It’s been a busy week, and I think it’s time to reorganize my reading-about-the-media habits to make sure I get some thinkers in front of my tired eyes and not just informers.
The sometimes-annoying but often-insightful Jeff Jarvis has been around the New Media block once or twice, and he let loose a winner earlier this week called “The Last Presses.” Jarvis talks with an editor at the Guardian about the new printing presses they had just purchased.
“he shrugged and said: ‘They may be the last presses we ever own.’”
Jarvis goes on to say that we in the newspaper industry need to “stop thinking one-way and start thinking two-way…Stop thinking of what we produce as paper. We need to stop thinking of newspapers as things.”
Newspapers are no longer things.
It’s a long piece, and worth the read just to get to the money at the end:
“…what struck me so much about the contrast I saw between Europe and America. Here, we are talking about saving newspapers and hanging onto the past for dear life. There, they are talking about what comes next and they’re in a mad dash to get there.
The idea that the presses we own may be our last is not cause for mourning but for invention and investment.

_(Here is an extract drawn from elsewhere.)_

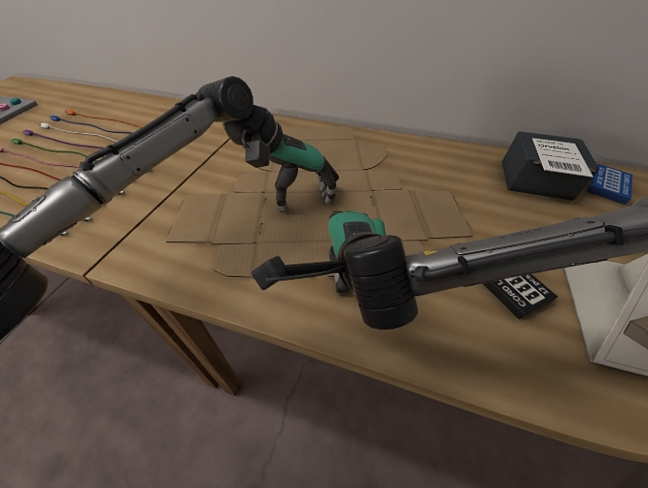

We have no choice.”
So what are our choices? Get on the bus, ladies and gentlemen, the ride is just beginning.
[tags]newspapers, new media, journalism, online journalism[/tags]
Comments
2 responses to “Should we be saving sinking ships, or building hovercrafts?”
Annoying? Annoying? I’m crushed.
Thanks for the linkage and otherwise kind words…. See you on the bus.
And since you’re in j-school and I’ll be teaching and annoying students in j-school next year, I’d like to hear what changes you think j-schools should be undergoing to deal with this new world.
The jist of what I wrote Jeff in an email:
An Online track is the way to teach students the variety of skills they need to be an online editor, designer, or producer. “Writing for the Web” is a writing class, not a using-the-Internet class. We need both.